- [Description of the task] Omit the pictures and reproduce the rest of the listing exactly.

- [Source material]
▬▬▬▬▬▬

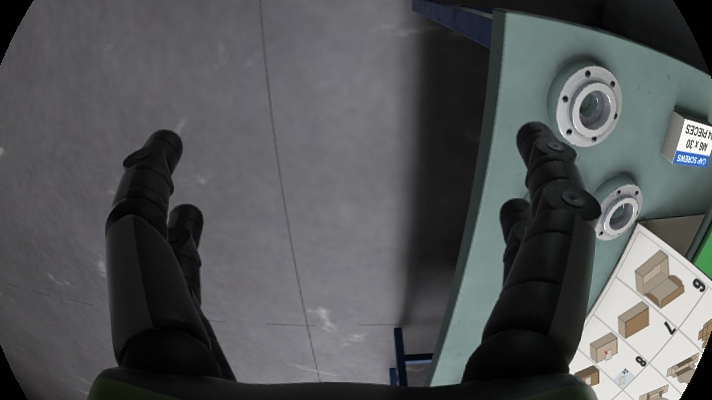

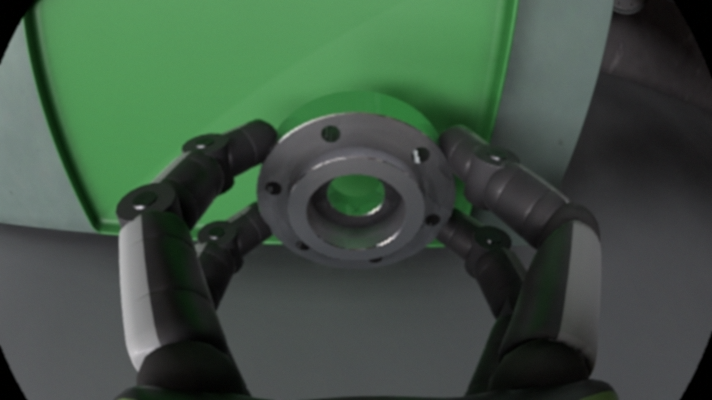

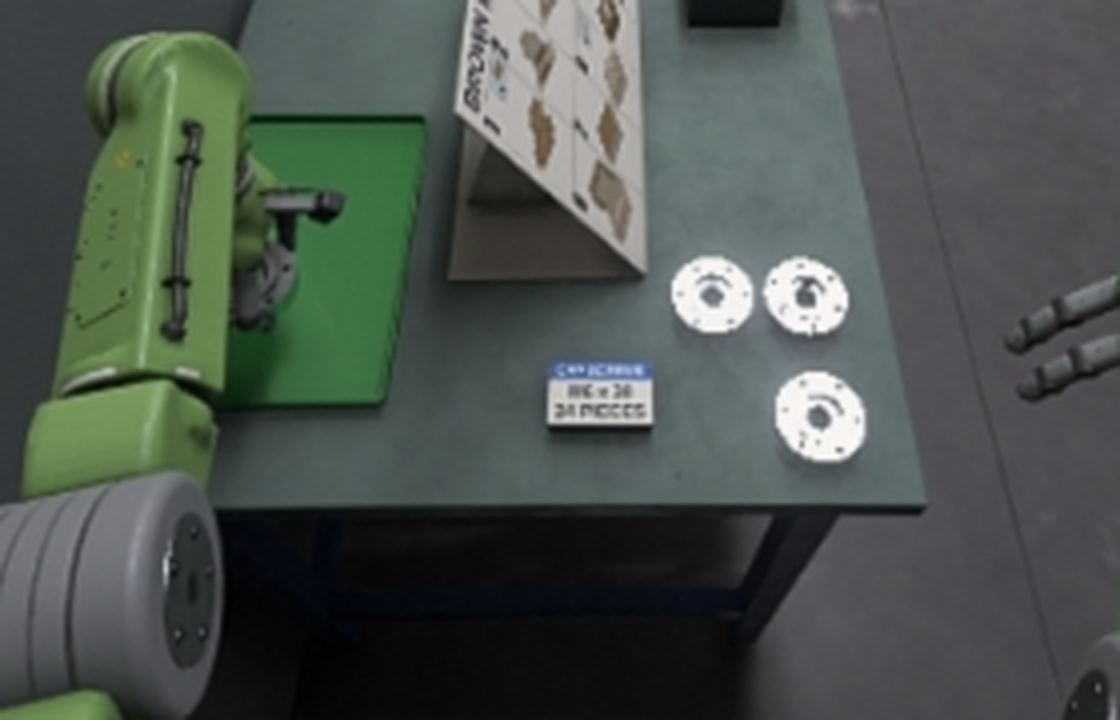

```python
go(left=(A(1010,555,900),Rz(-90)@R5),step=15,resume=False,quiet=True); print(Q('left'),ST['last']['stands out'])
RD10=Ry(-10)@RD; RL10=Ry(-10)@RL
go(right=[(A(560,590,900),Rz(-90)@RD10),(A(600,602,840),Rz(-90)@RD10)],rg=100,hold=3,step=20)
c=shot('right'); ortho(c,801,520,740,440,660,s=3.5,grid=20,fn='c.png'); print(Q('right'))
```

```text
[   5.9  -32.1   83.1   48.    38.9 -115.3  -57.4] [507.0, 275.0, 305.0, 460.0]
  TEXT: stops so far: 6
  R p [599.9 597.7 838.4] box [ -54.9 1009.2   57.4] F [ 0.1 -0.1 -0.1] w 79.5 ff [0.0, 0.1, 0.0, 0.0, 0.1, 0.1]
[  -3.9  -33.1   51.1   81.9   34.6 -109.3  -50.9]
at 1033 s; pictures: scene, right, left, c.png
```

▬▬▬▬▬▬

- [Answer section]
```python
go(left=(A(1010,555,900),Rz(-90)@R5),step=15,resume=False,quiet=True); print(Q('left'),ST['last']['stands out'])
RD10=Ry(-10)@RD; RL10=Ry(-10)@RL
go(right=[(A(560,590,900),Rz(-90)@RD10),(A(600,602,840),Rz(-90)@RD10)],rg=100,hold=3,step=20)
c=shot('right'); ortho(c,801,520,740,440,660,s=3.5,grid=20,fn='c.png'); print(Q('right'))
```

```text
[   5.9  -32.1   83.1   48.    38.9 -115.3  -57.4] [507.0, 275.0, 305.0, 460.0]
  TEXT: stops so far: 6
  R p [599.9 597.7 838.4] box [ -54.9 1009.2   57.4] F [ 0.1 -0.1 -0.1] w 79.5 ff [0.0, 0.1, 0.0, 0.0, 0.1, 0.1]
[  -3.9  -33.1   51.1   81.9   34.6 -109.3  -50.9]
at 1033 s; pictures: scene, right, left, c.png
```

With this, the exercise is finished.